Someone had posted a parody video of Mean Girls using Disney Princess clips on facebook today which gave me the sudden urge to watch The Little Mermaid again, a show for which I remember the songs intimately, but not the rest of the movie. I'd never actually realized it was released the year I was born - that's a mighty long time ago.
Watching it again, being a cynical young adult, I couldn't help but scoff at the idea of the love-in-three-days storyline, although I suppose I had no problems with it back as a 7-year-old. But while I have problems with the older Disney Princess movies, I also realized that I have absolutely nothing against the newer ones, which I suppose have evolved to deal with the changing role of women over the past few decades. The two latest animated features - The Princess and the Frog, and Tangled - in fact have the female protagonists occupying most of the action while the guy sort of tags along / is the useless sidekick. I wonder if guys ever have a problem the new movies, or whether the mere fact of a Disney Princess movie just turns them off.
Just to make things quite obvious, Disney Princess movies in order of release:
1937 - Snow White
1950 - Cinderella
1951 - Alice in Wonderland
1959 - Sleeping Beauty
(long break)
1989 - The Little Mermaid
1991 - Beauty and the Beast
1992 - Aladdin
1995 - Pocahontas
1996 - The Hunchback of Notre Dame
1997 - Hercules
1998 - Mulan
2001 - Atlantis: The Lost Empire
2009 - The Princess and the Frog
2010 - Tangled
It's funny how the damsel-in-distress notion was turned over only between 1992 and 1995 - Jasmine vs Pocahontas. In every subsequent movie, the 'princess' had her own job that wasn't just about being a princess. Pocahontas wanted adventure and cooperation between peoples, Esmeralda was a kick-ass gypsy, Meg was a cynical servant of Hades, Mulan was... Mulan, Kida wanted to free her people, Tia wanted to start a business and Rapunzel... was great with a frying pan, but not in the traditional way.

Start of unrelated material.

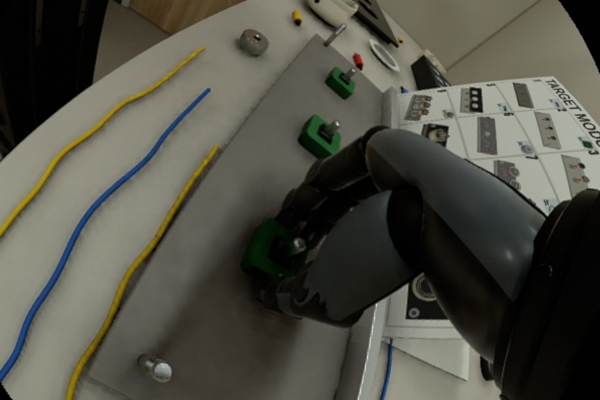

The other obvious gap was between Sleeping Beauty and her predecessors' "Some day my prince will come" attitude, and the "I can do something about my life right now, but I need to shake off daddy dearest" attitude from Little Mermaid onwards. But that one's completely understandable.
It's funny how even though the shows weren't necessarily set in more and more modern times, the attitude of the contemporary era was transplanted onto the character's time. Was there actually a change of attitude in the 90s? I don't know enough about the social landscape then to know.
If the kind of shows you watch in your childhood affect your outlook on life, I hope the changing style of well-loved shows like Disney continue to help the equalizing of the sexes. Right now, even though we're supposedly in the modern era of equality, there are undeniably still many girls my age and older with the tai-tai attitude. Wages in academia are still not equal because women are still less valued, whether due to perception of intrinsic value or perception of ability to commit to the job plus have a family life is debatable. I wonder if the girls who grow up after the mid 90s have a different attitude from us on average. I wonder if by the time they enter the job market, there'll be more equality, and stay-at-home dads will be as common as stay-at-home mums.
There was an article I read a while ago where the author talked about how whenever she met a little girl, she'd try to compliment her on her mind rather than her cuteness. On what books she read rather than what she wore. I wonder if some day, wanting to be a Disney Princess wouldn't just be about wearing glittery gowns and a tiara.